7 Their princes were brighter than snow
and whiter than milk,
their bodies more ruddy than rubies,
their appearance like lapis lazuli.
8 But now they are blacker(J) than soot;
they are not recognized in the streets.
Their skin has shriveled on their bones;(K)
it has become as dry as a stick.
9 Those killed by the sword are better off
than those who die of famine;(L)
racked with hunger, they waste away
for lack of food from the field.(M)
10 With their own hands compassionate women
have cooked their own children,(N)
who became their food
when my people were destroyed.
11 The Lord has given full vent to his wrath;(O)

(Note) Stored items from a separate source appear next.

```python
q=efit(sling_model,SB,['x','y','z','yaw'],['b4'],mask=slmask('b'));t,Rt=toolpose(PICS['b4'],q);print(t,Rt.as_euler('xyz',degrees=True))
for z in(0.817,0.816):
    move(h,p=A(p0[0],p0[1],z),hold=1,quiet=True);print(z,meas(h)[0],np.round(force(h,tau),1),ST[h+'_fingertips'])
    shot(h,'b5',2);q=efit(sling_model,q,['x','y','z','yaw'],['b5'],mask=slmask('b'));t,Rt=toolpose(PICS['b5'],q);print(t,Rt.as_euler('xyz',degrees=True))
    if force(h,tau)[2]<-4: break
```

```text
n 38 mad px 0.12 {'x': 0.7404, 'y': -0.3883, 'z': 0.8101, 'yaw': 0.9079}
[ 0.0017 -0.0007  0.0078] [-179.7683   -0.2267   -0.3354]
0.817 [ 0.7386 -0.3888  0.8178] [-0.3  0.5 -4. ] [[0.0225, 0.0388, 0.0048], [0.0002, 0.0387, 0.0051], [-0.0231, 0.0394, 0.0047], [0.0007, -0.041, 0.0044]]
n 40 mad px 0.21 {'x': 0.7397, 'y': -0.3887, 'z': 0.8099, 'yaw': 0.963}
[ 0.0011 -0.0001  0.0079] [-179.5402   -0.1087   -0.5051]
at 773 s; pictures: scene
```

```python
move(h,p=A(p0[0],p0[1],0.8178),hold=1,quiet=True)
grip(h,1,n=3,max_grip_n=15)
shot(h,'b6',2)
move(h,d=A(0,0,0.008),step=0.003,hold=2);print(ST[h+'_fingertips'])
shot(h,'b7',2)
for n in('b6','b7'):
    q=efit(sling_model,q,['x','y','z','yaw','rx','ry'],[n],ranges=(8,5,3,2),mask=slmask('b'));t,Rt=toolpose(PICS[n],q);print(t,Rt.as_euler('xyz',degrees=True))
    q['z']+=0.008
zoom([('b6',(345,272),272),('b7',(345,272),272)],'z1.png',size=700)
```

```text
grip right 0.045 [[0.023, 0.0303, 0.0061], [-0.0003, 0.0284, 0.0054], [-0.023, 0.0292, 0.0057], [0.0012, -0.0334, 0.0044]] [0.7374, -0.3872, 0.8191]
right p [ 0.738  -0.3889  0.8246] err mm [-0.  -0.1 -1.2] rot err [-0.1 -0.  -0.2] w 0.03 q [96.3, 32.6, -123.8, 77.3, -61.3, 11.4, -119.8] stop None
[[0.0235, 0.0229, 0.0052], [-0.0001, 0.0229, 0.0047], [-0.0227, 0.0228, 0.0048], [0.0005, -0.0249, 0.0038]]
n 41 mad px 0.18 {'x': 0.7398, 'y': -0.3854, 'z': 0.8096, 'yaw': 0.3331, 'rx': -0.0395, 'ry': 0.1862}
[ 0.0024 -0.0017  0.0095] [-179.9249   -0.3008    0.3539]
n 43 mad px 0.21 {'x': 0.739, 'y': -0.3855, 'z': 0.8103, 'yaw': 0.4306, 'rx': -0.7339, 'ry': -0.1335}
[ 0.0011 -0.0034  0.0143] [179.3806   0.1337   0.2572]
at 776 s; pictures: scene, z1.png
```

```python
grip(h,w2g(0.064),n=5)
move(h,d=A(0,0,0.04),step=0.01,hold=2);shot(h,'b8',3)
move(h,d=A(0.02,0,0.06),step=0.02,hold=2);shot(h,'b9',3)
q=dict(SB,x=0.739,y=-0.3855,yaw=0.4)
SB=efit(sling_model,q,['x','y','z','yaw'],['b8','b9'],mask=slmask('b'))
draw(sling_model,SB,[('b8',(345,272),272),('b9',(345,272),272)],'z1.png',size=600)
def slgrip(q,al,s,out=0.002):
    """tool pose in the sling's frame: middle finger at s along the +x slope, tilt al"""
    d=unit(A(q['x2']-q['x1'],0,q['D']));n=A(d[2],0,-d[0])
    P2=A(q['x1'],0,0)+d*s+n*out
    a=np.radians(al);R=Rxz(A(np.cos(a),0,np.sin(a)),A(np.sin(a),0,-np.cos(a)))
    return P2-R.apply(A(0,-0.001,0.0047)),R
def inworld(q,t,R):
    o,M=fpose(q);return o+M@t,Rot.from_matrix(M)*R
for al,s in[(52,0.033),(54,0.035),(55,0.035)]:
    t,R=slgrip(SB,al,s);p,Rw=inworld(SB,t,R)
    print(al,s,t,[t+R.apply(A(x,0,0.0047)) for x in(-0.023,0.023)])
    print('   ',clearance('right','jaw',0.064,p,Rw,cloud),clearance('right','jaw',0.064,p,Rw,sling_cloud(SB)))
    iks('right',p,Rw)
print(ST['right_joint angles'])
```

he has poured out(P) his fierce anger.(Q)
He kindled a fire(R) in Zion
that consumed her foundations.(S)
12 The kings of the earth did not believe,
nor did any of the peoples of the world,
that enemies and foes could enter
the gates of Jerusalem.(T)
13 But it happened because of the sins of her prophets
and the iniquities of her priests,(U)
who shed within her
the blood(V) of the righteous.
14 Now they grope through the streets
as if they were blind.(W)
They are so defiled with blood(X)
that no one dares to touch their garments.
Footnotes
- Lamentations 4:1 This chapter is an acrostic poem, the verses of which begin with the successive letters of the Hebrew alphabet.